I was running around jumping through hoops for these people until I got tired and stopped. You can only say but so much to them since they are a protected class. Sometimes these people can be some of the most meanest and entitled folks in the world. Nothing wrong with his cognition and the agency has had problems with him in the past but kept sending aides in there in spite of his drinking and his nasty hygiene.
I can deal with patients who have incontinence, but not someone who needs to be in adult briefs but in denial about it. I could no longer deal with the arrogance and nastiness of his behavior towards me. I can find another agency if they don't have the hours I want at this point. The way I see it, the agency should have done something about this client a long time ago, but their motive is to stick an aide in there and collect the money.

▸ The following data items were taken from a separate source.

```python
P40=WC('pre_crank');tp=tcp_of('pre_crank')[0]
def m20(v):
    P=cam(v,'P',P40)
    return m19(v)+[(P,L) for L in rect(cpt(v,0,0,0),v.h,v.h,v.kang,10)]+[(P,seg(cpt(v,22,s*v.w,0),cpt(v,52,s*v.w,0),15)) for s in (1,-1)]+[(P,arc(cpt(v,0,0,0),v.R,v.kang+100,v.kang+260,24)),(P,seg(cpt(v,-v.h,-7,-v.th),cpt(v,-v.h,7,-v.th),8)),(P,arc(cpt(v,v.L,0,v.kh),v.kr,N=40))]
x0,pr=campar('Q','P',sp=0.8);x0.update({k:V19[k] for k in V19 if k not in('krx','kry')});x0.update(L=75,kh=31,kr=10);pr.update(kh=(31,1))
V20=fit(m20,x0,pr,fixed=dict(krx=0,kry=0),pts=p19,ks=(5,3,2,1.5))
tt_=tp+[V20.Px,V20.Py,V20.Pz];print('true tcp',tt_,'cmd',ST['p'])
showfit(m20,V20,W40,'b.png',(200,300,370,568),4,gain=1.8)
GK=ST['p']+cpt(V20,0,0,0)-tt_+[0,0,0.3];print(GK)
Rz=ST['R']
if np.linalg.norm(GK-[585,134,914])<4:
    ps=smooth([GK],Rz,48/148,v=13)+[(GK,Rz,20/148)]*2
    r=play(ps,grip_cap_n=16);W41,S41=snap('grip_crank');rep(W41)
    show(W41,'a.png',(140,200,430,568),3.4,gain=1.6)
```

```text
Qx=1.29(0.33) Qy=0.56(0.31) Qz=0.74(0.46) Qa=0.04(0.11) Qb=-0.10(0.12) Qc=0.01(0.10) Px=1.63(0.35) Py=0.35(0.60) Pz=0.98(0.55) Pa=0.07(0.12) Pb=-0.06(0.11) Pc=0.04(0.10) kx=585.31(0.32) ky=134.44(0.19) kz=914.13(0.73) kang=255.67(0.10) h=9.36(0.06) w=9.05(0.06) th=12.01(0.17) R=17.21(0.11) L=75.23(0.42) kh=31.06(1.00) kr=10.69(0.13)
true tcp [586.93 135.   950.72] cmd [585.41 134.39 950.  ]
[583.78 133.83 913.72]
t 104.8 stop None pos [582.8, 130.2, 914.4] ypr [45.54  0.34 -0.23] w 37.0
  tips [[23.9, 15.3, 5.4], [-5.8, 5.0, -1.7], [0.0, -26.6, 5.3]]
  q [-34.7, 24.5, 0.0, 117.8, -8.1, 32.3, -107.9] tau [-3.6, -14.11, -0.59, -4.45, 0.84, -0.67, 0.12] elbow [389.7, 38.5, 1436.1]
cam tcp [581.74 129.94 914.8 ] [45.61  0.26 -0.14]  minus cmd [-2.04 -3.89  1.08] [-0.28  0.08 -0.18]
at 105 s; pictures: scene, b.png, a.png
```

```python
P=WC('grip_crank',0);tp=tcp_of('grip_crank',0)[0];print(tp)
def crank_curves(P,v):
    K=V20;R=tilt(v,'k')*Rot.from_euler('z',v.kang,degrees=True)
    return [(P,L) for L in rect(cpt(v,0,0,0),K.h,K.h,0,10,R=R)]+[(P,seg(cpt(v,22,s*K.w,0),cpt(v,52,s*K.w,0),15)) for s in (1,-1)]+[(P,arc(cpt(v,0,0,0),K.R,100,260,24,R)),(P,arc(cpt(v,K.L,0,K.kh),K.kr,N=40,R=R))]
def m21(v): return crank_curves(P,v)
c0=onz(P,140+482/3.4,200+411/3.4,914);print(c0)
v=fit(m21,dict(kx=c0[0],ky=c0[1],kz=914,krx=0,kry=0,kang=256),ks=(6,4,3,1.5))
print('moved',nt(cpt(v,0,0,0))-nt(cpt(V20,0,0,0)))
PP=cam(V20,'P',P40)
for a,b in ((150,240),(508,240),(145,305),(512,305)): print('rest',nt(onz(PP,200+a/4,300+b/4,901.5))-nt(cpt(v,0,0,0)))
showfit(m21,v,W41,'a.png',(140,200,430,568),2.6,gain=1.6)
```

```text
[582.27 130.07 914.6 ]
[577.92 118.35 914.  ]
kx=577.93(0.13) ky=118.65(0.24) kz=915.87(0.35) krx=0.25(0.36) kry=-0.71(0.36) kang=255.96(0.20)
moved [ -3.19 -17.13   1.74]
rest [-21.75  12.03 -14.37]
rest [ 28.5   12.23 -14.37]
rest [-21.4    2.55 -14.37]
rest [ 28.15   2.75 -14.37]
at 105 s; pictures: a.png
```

I think it is on the agency to make it very CLEAR what your duties are and establish boundaries from the very first. You can't be the only one that is having this problem.
The old adage.."give them an inch they will take a mile" comes to mind.
This is the truth. I raised heck today. This man has sexually harassed his nurse, me and probably a few others. The building itself is in poor shape. The laundry room has black mold and probably asbestos.
That laundry and that man's attitude was enough from last week.
When I first started out in this work, it was all about patient care. Now, I don't know what type of system we are dealing with.
It simply burns me up when people take advantage of aides in that blatant manner. Seeing all those empty beer cans in the trash made me angry. Other people need help and can't get it due to this type of nonsense. This agency has a bunch of these type of cases.